In the Lion’s Den: Daniel Macdonald, Ireland and Empire
Daniel Macdonald, An Irish Peasant Family Discovering the Blight of their Store, 1847, 33 x 40″. Image provided by National Folklore Collection, University College Dublin.
Recently, the term “cultural genocide” has been used to decry current global conflicts. This phrase could also be applied to the Great Famine of Ireland (1845–1852), a catastrophe that claimed the lives of more than a million people, displaced another million, and drastically reduced its population. While nobody wants to relive past tragic humanitarian crises, it is important to be informed about them so that they are never repeated.
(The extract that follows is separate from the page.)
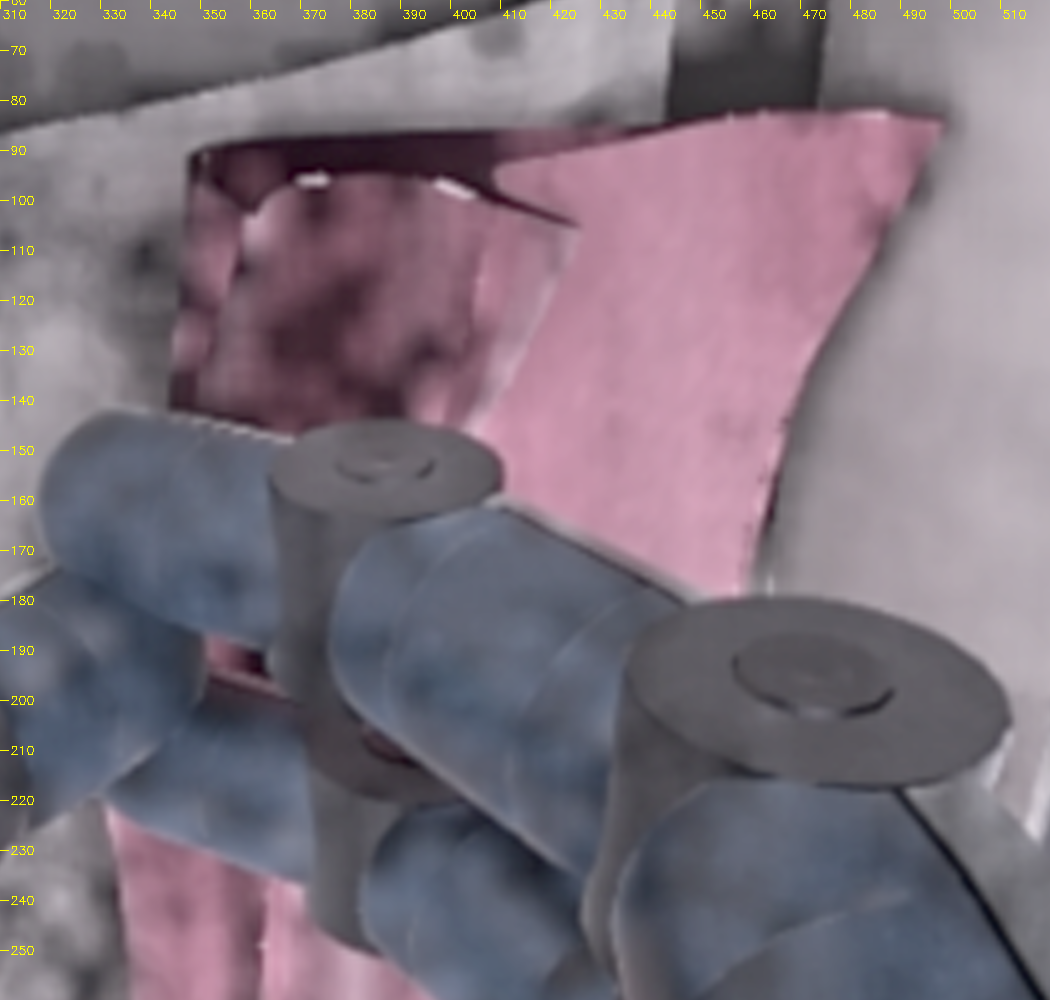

In the Lion’s Den: Daniel Macdonald, Ireland and Empire at the Ireland’s Great Hunger Museum—the only museum to focus on the Famine in the United States—depicts life in Ireland during that watershed period.
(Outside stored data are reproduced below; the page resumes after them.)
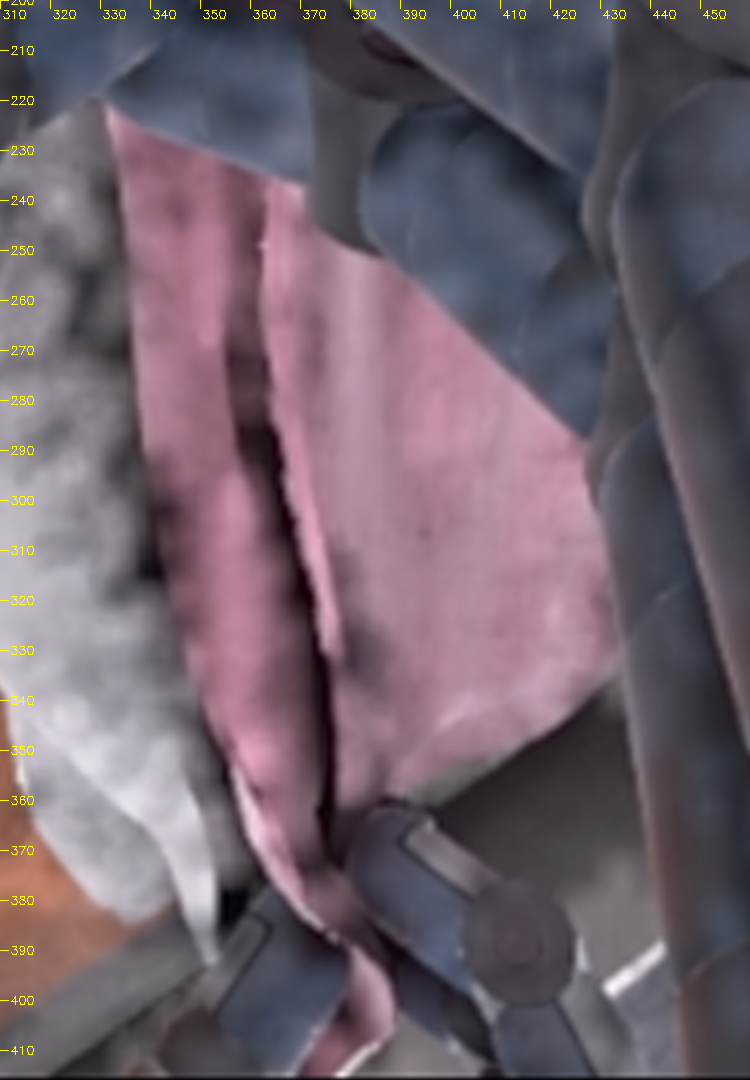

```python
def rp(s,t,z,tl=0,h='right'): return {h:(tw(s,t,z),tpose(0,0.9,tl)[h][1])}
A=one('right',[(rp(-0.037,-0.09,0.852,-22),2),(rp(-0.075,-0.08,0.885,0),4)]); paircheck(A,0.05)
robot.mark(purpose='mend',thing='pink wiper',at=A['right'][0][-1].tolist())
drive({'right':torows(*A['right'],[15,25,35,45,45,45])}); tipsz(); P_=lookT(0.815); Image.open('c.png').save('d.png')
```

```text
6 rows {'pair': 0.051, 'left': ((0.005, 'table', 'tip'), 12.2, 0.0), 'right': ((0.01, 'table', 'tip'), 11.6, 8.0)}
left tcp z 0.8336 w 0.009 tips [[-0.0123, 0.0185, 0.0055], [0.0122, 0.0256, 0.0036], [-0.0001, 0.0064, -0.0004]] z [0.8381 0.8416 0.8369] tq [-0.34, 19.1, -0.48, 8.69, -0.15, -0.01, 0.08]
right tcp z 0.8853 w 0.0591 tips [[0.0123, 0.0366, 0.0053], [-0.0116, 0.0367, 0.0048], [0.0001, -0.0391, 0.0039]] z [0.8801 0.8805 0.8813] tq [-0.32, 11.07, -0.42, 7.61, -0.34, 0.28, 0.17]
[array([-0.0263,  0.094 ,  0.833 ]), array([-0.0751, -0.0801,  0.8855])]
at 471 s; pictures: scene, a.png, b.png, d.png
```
On loan from public and private collections in Ireland, the exhibit comprises 21 paintings and pen and ink drawings by Daniel Macdonald (1821–1853). This is the first time American audiences can view a comprehensive exhibition of works by one of the few 19th-century artists to focus attention on the Great Famine. Although largely overshadowed by his contemporaries, Macdonald holds the distinction of having executed the only known painting that directly deals with the subject during the famine itself. The centerpiece of the exhibition, An Irish Peasant Family Discovering the Blight of their Store, portrays the moment of hopelessness when a family realizes they have little food left. Macdonald was only 27 when he completed this work—he tragically died at age 32.
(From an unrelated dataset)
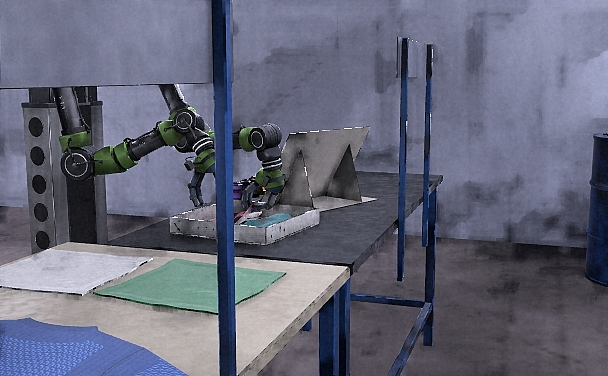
A keen observer of everyday life in Ireland, Macdonald depicts scenes of folklore, superstition, country life and local sport with a combination of idealism and dead-pan irony. As the Famine overtook his country, the verve and farce in his work turns to outrage. Themes of desperation—appalling living conditions, evictions by landlords, and rural violence—decry the inhumanity and degradation of his culture.
In the Lion’s Den is a show of contrasts, spirited windows into a distant past with rites and rituals and a uniquely Irish way of life that was tragically overrun by calamity. These works are foreign yet familiar as the story of Ireland’s “cultural genocide” has been woven into the fabric of America’s heritage.